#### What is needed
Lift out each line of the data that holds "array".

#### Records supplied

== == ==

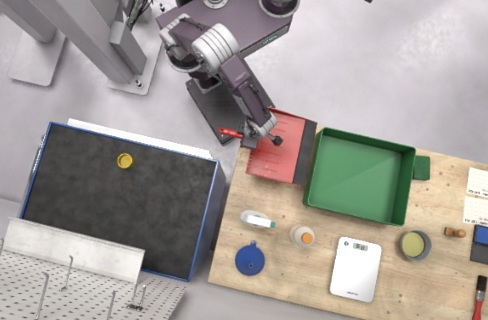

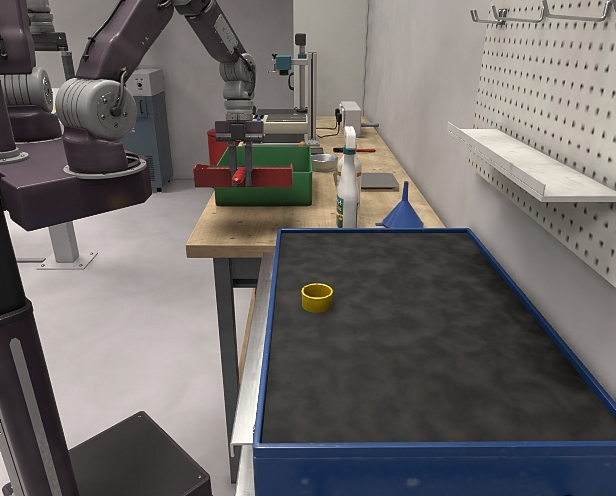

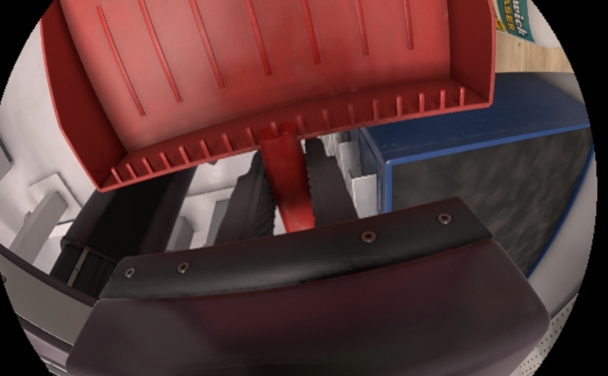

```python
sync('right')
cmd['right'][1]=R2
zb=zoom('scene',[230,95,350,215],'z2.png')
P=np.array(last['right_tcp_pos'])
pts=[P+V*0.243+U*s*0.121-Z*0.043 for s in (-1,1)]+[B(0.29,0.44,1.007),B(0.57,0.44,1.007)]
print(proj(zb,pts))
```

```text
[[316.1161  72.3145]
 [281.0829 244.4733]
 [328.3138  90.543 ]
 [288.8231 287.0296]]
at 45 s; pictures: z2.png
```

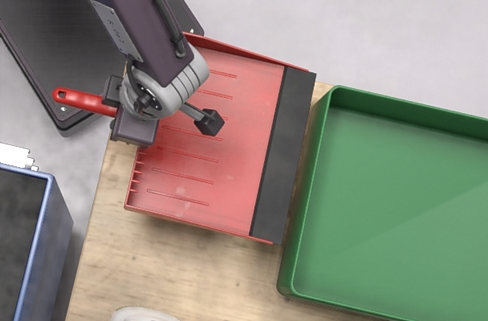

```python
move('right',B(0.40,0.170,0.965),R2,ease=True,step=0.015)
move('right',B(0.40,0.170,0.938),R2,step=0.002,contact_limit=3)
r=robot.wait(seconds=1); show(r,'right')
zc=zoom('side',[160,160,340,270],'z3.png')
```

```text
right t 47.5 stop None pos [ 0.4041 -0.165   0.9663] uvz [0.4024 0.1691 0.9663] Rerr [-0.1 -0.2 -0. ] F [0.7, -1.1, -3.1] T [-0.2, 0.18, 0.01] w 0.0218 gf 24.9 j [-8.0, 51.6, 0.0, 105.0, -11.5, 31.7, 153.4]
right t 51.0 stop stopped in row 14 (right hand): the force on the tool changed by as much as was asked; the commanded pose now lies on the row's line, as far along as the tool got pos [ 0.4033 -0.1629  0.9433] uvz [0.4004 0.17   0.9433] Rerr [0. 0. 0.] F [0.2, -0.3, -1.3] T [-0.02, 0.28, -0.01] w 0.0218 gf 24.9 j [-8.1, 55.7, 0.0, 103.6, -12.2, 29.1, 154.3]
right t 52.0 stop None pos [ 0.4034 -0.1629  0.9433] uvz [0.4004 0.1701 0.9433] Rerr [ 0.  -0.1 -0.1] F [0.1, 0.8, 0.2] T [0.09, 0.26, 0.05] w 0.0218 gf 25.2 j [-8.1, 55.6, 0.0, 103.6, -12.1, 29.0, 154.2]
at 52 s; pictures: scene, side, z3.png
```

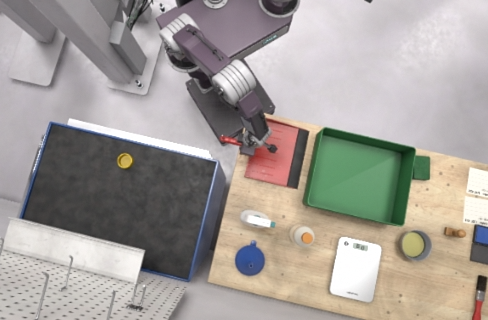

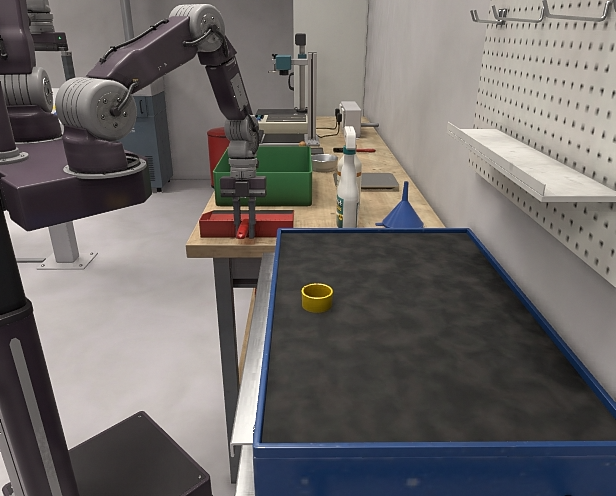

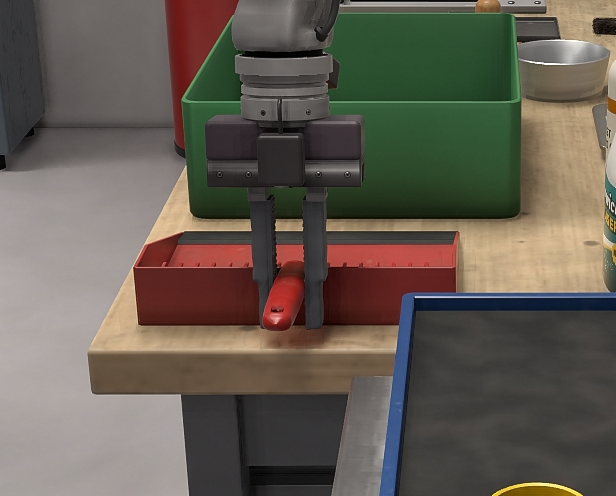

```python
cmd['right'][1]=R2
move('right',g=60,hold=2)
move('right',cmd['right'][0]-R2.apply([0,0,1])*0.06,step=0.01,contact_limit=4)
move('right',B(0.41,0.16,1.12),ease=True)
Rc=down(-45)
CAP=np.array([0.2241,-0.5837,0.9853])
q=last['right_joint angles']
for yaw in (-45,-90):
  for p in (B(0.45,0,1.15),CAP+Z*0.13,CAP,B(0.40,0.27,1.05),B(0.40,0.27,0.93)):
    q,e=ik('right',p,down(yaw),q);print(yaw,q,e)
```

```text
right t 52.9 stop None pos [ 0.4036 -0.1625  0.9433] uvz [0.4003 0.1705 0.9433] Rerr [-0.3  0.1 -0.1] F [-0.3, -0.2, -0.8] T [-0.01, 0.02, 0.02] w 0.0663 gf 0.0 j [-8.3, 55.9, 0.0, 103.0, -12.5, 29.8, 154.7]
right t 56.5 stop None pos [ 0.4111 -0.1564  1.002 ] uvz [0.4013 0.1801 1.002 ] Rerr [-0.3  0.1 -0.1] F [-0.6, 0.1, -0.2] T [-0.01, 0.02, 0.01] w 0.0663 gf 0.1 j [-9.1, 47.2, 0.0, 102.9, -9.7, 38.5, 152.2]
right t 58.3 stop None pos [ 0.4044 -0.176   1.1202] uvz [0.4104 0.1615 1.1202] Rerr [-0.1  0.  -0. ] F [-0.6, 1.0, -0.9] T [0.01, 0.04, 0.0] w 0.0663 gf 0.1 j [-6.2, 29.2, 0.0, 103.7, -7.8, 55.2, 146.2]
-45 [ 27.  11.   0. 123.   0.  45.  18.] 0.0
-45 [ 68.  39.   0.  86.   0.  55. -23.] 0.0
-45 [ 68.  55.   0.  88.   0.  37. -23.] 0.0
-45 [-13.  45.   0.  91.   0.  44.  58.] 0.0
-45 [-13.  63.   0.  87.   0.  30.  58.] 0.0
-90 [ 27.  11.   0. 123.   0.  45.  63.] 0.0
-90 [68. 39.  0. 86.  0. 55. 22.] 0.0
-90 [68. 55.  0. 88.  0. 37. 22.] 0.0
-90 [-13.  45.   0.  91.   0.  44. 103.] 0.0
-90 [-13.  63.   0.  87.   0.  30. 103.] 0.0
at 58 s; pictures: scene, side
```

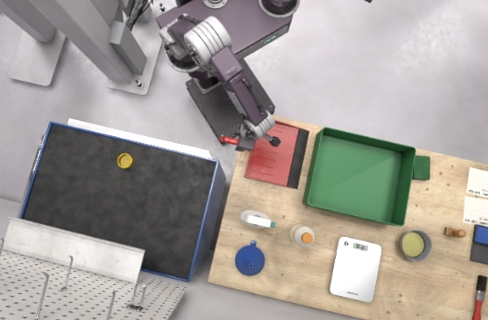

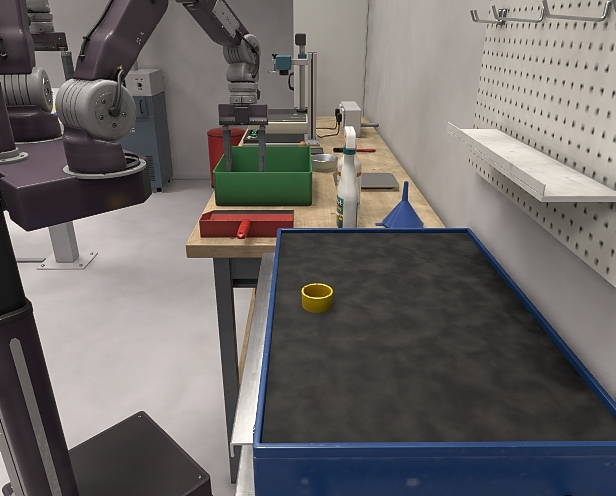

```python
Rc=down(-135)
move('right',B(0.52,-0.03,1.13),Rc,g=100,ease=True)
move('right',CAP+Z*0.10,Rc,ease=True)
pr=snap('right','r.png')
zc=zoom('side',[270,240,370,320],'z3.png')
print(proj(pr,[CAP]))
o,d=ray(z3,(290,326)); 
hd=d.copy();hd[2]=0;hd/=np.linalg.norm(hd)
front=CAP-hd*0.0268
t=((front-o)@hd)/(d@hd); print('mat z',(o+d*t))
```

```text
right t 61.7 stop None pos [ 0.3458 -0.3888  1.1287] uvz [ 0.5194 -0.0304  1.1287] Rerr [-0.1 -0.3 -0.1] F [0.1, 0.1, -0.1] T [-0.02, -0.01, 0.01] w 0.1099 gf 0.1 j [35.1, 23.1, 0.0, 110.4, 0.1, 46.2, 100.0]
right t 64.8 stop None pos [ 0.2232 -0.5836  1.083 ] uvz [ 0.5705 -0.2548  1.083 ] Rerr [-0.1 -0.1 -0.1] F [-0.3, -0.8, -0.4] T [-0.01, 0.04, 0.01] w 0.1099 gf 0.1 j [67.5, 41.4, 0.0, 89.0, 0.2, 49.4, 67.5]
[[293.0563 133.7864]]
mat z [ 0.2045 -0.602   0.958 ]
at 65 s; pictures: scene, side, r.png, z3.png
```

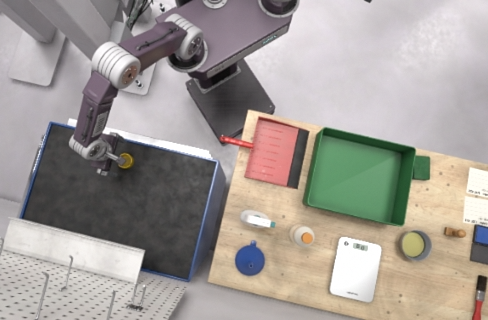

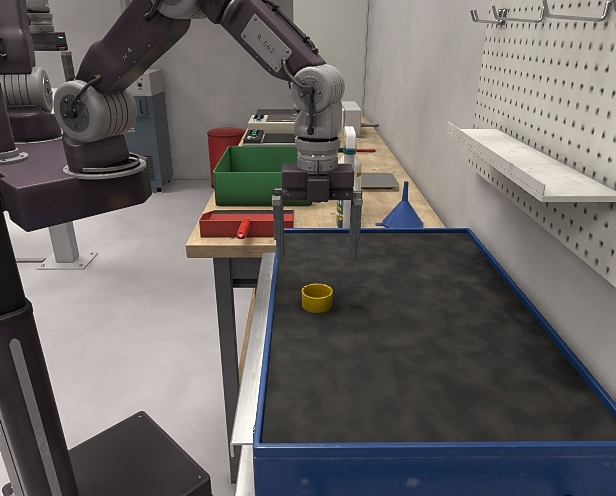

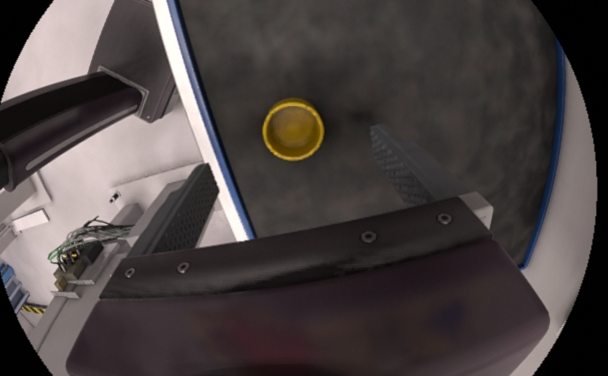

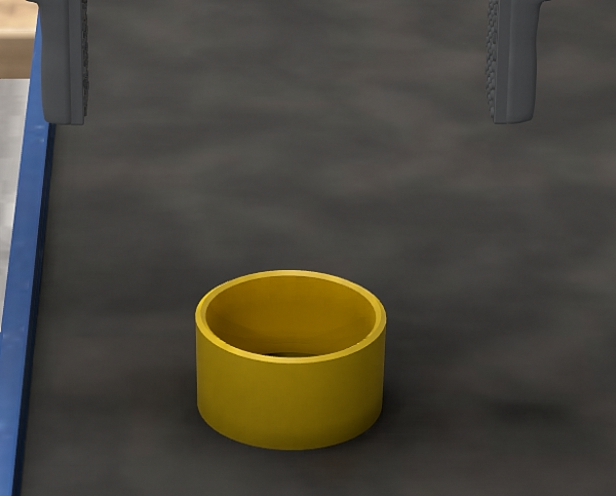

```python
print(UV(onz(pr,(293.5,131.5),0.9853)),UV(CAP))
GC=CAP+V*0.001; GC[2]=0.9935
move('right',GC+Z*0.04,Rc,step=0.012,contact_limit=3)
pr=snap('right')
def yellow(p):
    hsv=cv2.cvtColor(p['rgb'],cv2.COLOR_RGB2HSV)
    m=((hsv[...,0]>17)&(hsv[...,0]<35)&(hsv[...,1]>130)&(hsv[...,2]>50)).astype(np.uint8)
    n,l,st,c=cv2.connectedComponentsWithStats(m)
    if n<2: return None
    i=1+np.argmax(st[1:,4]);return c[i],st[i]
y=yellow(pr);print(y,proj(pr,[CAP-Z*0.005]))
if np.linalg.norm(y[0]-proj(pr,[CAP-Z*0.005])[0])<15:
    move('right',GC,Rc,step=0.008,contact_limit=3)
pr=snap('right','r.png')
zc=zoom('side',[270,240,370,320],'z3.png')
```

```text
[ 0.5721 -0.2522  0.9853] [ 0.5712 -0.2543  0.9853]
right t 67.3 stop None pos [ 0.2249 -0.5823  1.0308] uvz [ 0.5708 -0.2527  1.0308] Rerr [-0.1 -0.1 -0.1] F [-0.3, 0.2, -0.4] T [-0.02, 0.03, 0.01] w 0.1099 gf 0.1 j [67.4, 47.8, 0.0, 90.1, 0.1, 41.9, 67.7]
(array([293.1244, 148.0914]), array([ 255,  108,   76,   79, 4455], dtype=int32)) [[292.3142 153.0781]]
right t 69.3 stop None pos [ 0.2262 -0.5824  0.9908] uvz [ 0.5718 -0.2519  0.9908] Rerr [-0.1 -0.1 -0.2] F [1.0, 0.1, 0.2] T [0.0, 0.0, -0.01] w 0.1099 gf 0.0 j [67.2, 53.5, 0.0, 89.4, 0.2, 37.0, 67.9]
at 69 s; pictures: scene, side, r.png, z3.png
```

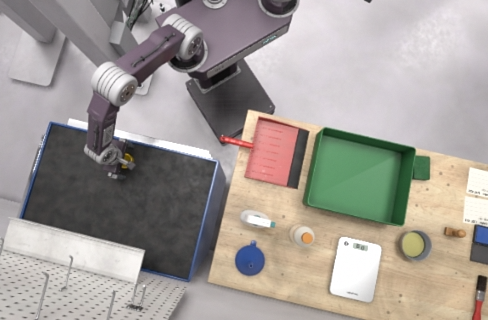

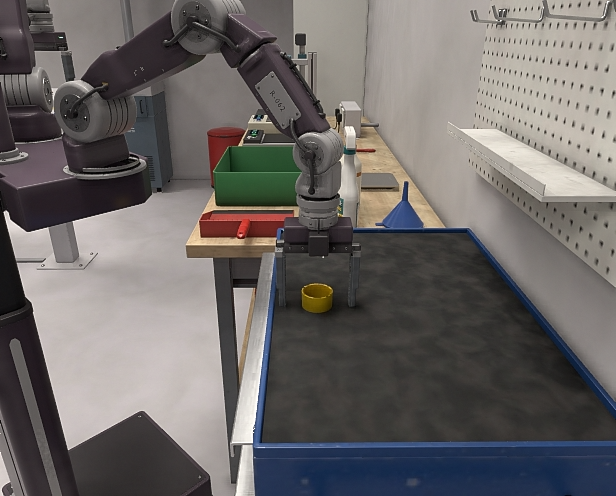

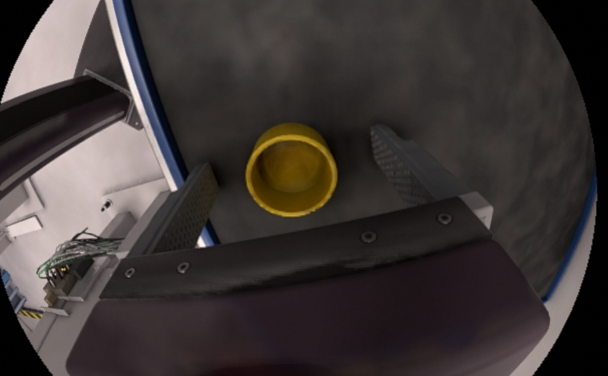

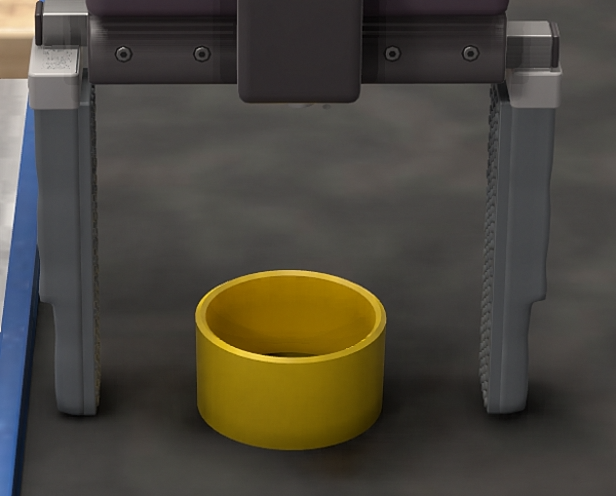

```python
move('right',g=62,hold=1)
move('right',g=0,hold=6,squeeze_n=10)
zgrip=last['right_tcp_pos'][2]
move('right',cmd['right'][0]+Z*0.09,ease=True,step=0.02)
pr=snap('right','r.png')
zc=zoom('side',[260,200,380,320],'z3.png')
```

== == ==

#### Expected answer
P=np.array(last['right_tcp_pos'])
CAP=np.array([0.2241,-0.5837,0.9853])
(array([293.1244, 148.0914]), array([ 255,  108,   76,   79, 4455], dtype=int32)) [[292.3142 153.0781]]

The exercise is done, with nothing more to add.